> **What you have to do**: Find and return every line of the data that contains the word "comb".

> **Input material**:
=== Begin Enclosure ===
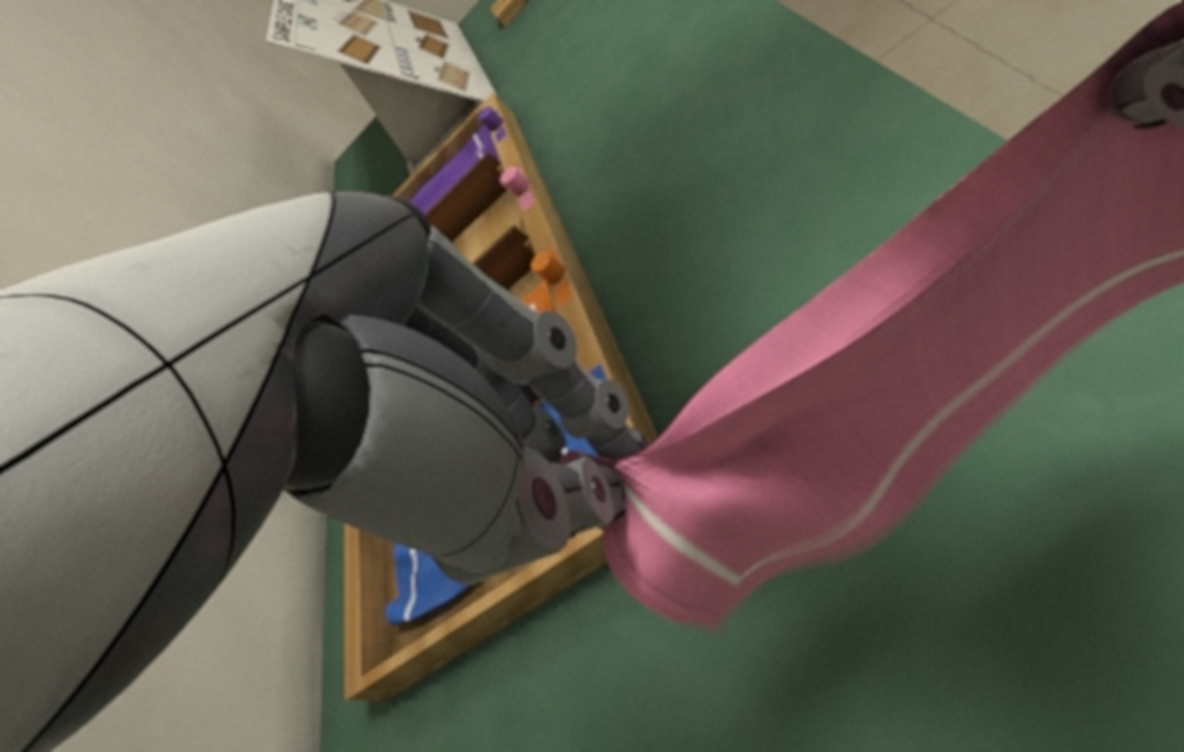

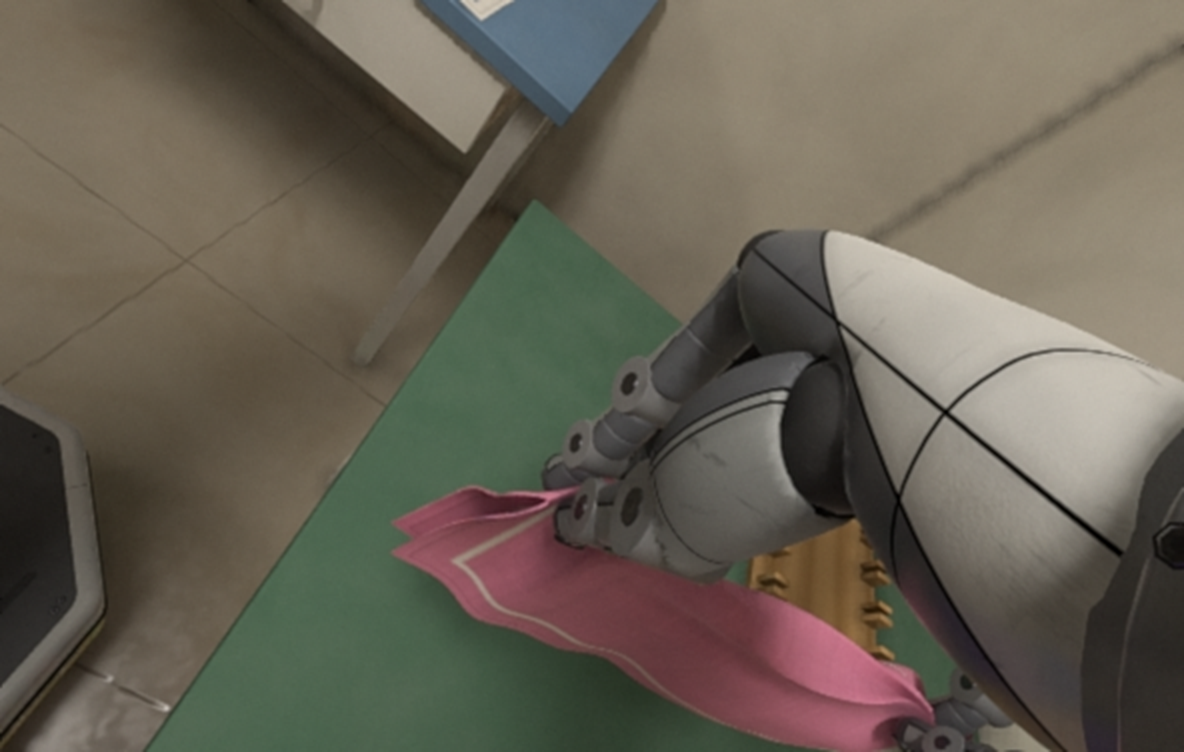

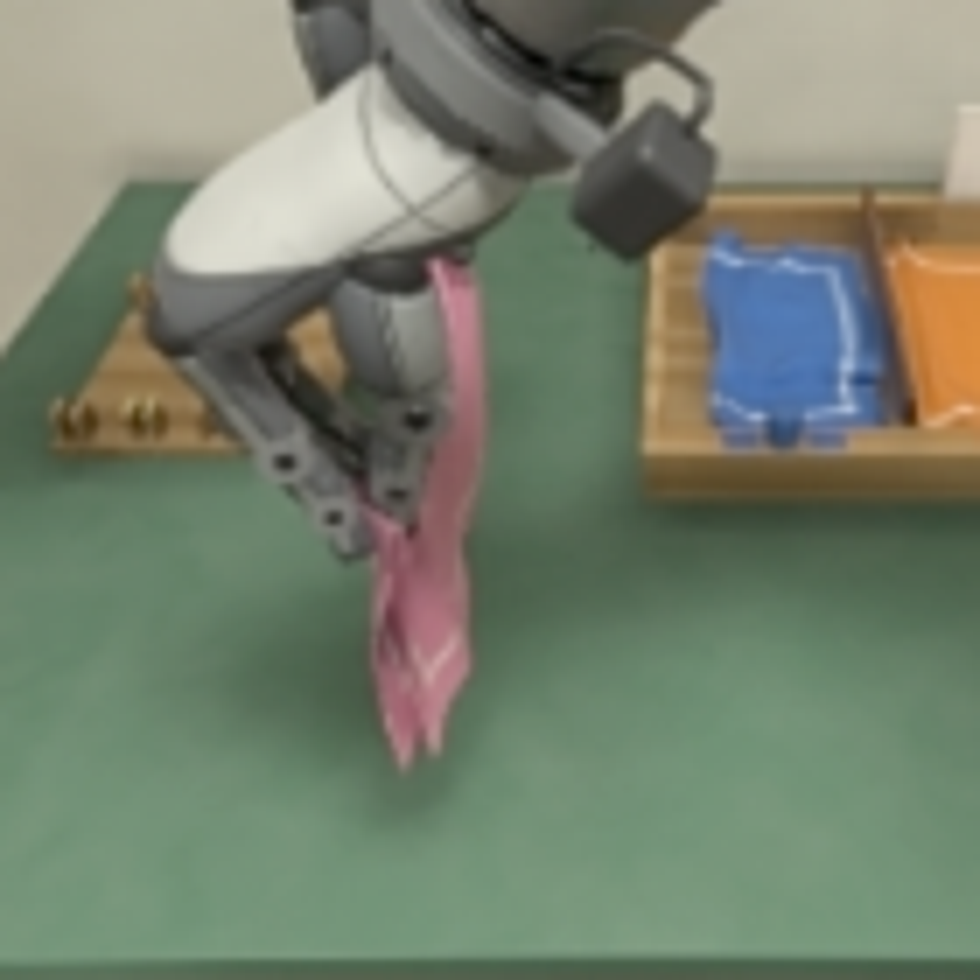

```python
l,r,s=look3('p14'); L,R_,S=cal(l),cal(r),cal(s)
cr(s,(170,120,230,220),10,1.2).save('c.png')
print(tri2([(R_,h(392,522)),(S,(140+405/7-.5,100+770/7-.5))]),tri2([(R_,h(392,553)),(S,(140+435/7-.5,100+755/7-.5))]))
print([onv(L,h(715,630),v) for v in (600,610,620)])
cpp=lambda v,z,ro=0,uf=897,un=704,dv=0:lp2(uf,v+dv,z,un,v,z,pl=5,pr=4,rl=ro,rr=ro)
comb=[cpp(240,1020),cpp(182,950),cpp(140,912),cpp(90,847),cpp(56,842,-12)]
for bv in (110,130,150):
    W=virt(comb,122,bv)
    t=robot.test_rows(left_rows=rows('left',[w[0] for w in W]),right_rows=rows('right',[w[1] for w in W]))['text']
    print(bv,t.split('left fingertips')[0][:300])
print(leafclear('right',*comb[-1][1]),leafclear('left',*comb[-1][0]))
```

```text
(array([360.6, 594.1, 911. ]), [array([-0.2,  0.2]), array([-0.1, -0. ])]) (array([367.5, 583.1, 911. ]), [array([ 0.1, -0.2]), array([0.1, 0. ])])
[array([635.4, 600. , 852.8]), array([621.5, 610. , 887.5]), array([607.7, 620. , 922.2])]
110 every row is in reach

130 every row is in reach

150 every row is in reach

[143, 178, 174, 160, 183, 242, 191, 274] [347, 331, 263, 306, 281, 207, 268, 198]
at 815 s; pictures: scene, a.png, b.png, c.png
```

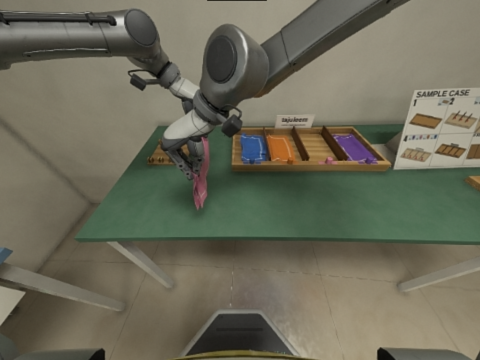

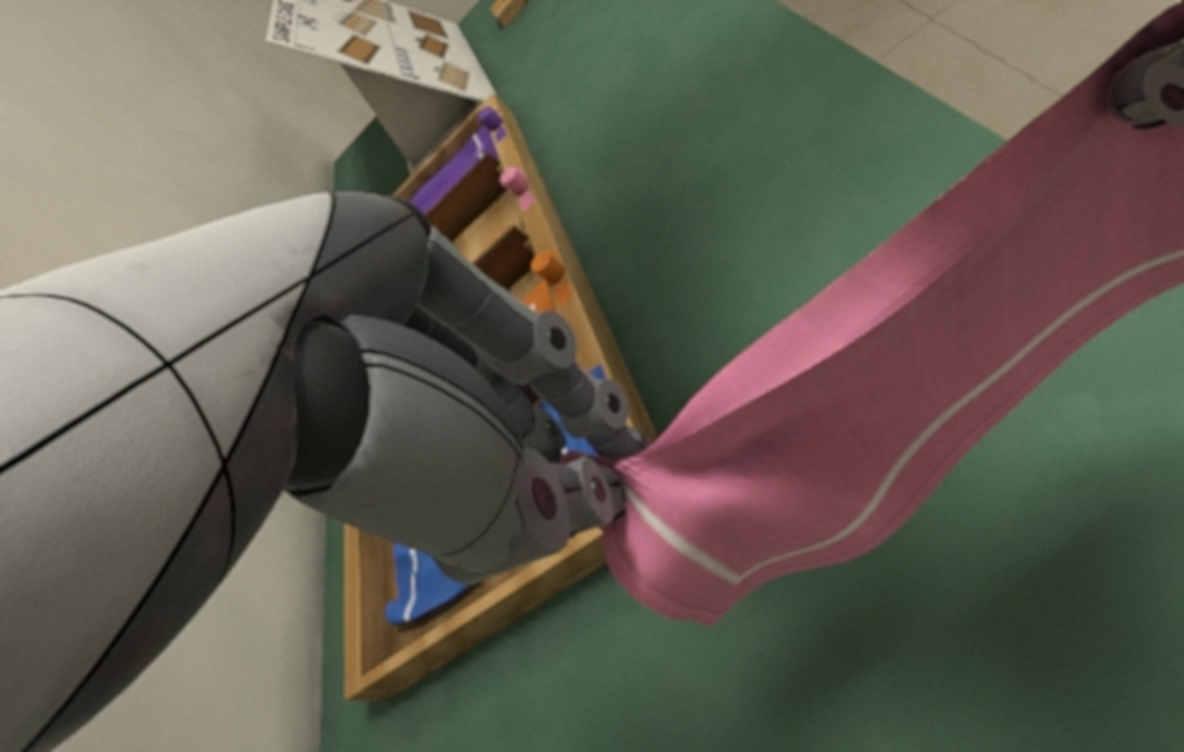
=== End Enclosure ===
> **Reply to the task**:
comb=[cpp(240,1020),cpp(182,950),cpp(140,912),cpp(90,847),cpp(56,842,-12)]
    W=virt(comb,122,bv)
print(leafclear('right',*comb[-1][1]),leafclear('left',*comb[-1][0]))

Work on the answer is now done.